Monday, Mar. 22, 1943

Married. Lieut. General Brehon Burke Somervell, 50, Chief of the Army Service Forces; and Louise Hampton Wartmann, 49, friend from his West Point days; both for the second time; in Ocala, Fla.

Remarried. Ernest Taylor ("Ernie") Pyle, 42, veteran Scripps-Howard columnist, now in North Africa and Geraldine Siebolds Pyle, 43, eleven months after their divorce (after 16 years); by proxy; in Albuquerque, N.M.

Died. Stephen Vincent Benet, 44, Pulitzer Prize-winning poet (John Brown's Body) ; of a heart attack; in Manhattan. A more popular poet than either his brother William Rose or his sister Laura, he was also a deft fiction writer (The Devil and Daniel Webster), nearly always wrote of the American scene. He was a tall, loose-limbed, shyly humorous, friendly man with a boyish look despite his mustache and thick-lensed glasses. He published his first volumes of verse when he was 17, wrote John Brown's Body as a Guggenheim Fellow in 1926-27. This 100,000-word verse narrative sold over 180,000 copies. When the U.S. entered World War II, Benet was midway through another book-length narrative poem about frontier life; abandoning it for the duration, he produced such notable radio scripts as Your Army (for the This Is War series) and Dear Adolf. The President read Benet's Prayer for United Nations on his Flag Day broadcast last year.

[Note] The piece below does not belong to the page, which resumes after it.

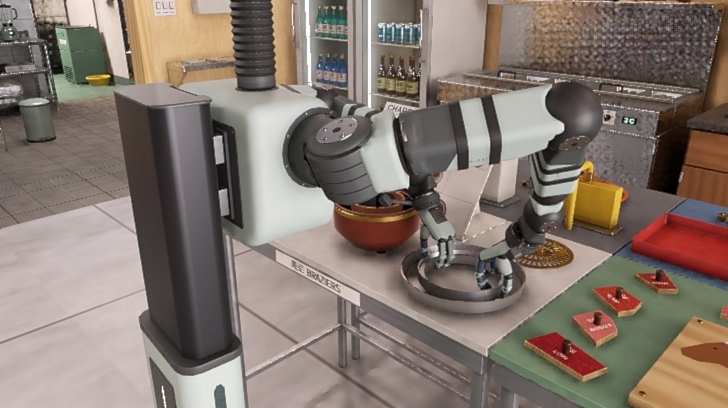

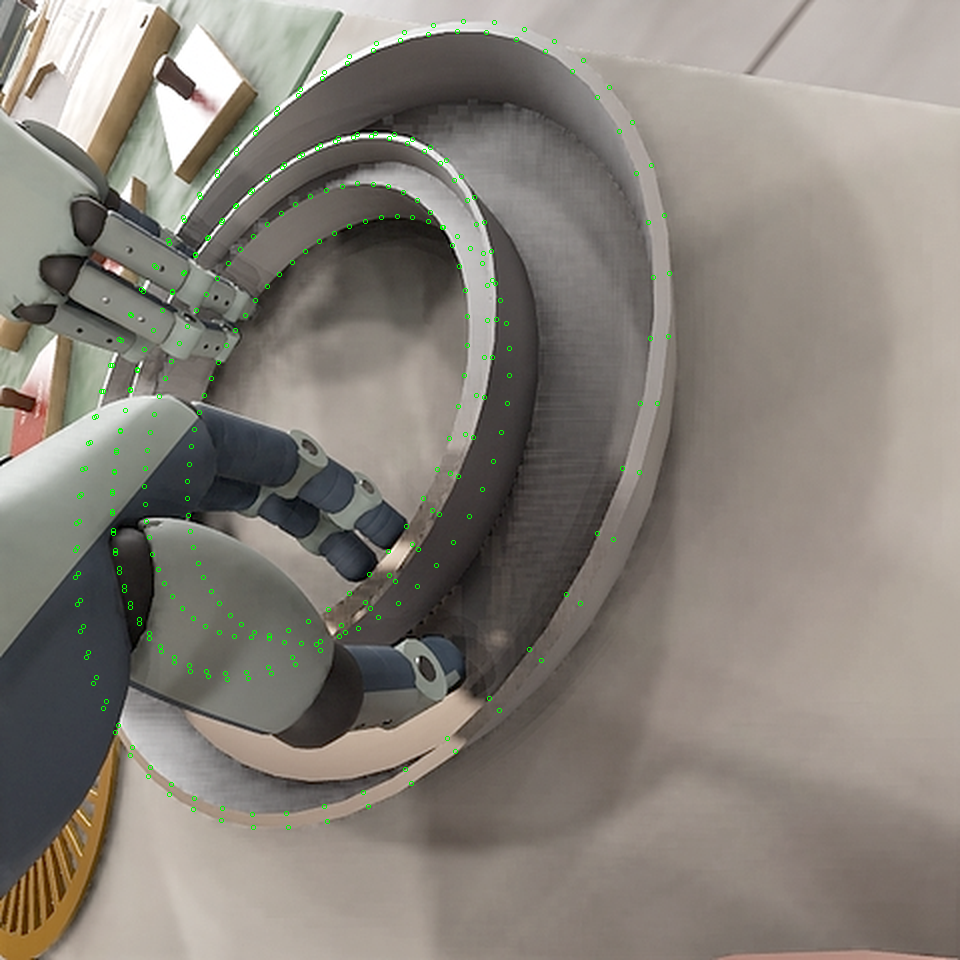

Died. Laurence Binyon, 73, poet. Orientalist ; in Reading, England. He was best known for his World War I ode. For the Fallen* which was widely popularized when broadcast in 1934 by the Prince of Wales at Armistice Day ceremonies. He was the British Museum's keeper of prints & drawings.

Died. May Imelda Josephine Irwin, 74, Dowager Countess of Limerick, Dublin society beauty of the '80s; in ghost-ridden Hall Place, her palatial home in Bexley, England. She periodically reported encountering the armored ghost of Edward the Black Prince, found it "dreadfully distressing."

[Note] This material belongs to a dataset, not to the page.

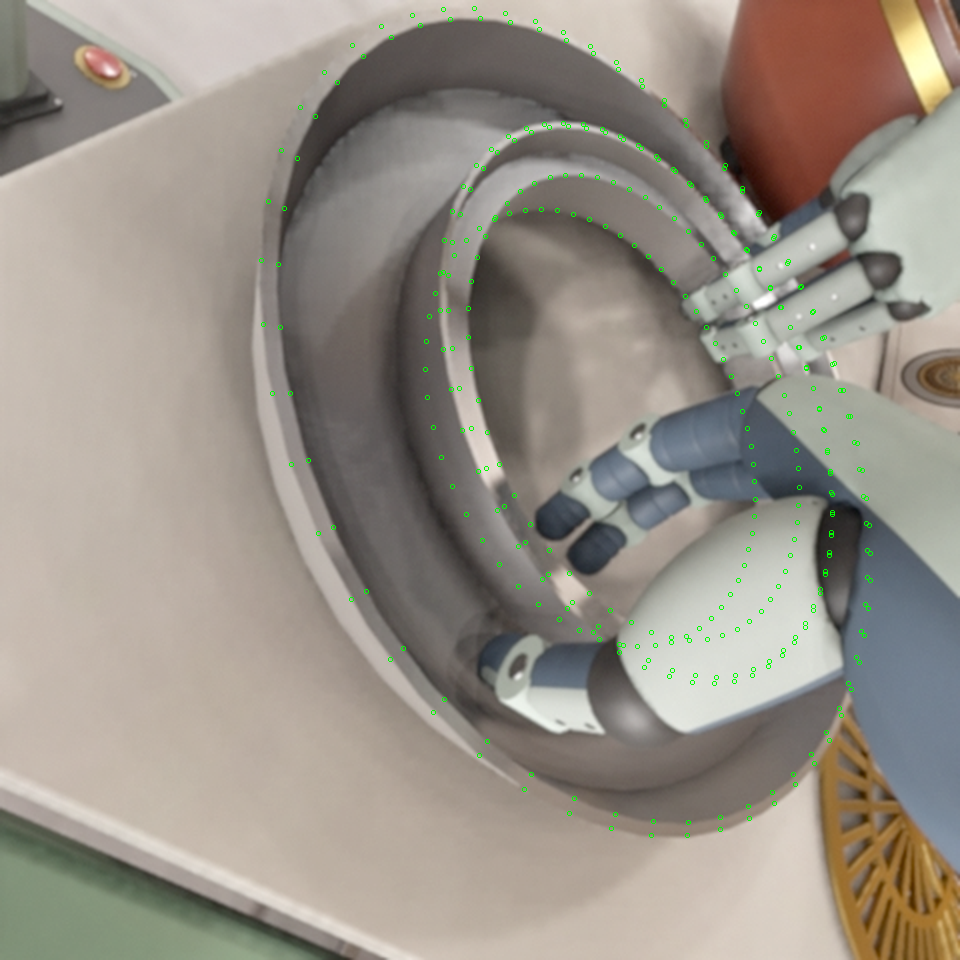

Died. John Pierpont Morgan, 75; in Bocagrande. Fla. (see p. 61).

Died. William Phillips (Cinemactor Tully Marshall), 78, lantern-jawed veteran of Hollywood's silent days; inEncino, Calif. His roles ranged from damp-rotted beachcombers to dyspeptic plutocrats; his biggest hit: as The Covered Wagon's bibulous frontier scout, Jim Bridger.

*They shall not grow old, as we that are left grow old: Age shall not weary them, nor the years condemn. At the going down of the sun and in the morning We will remember them.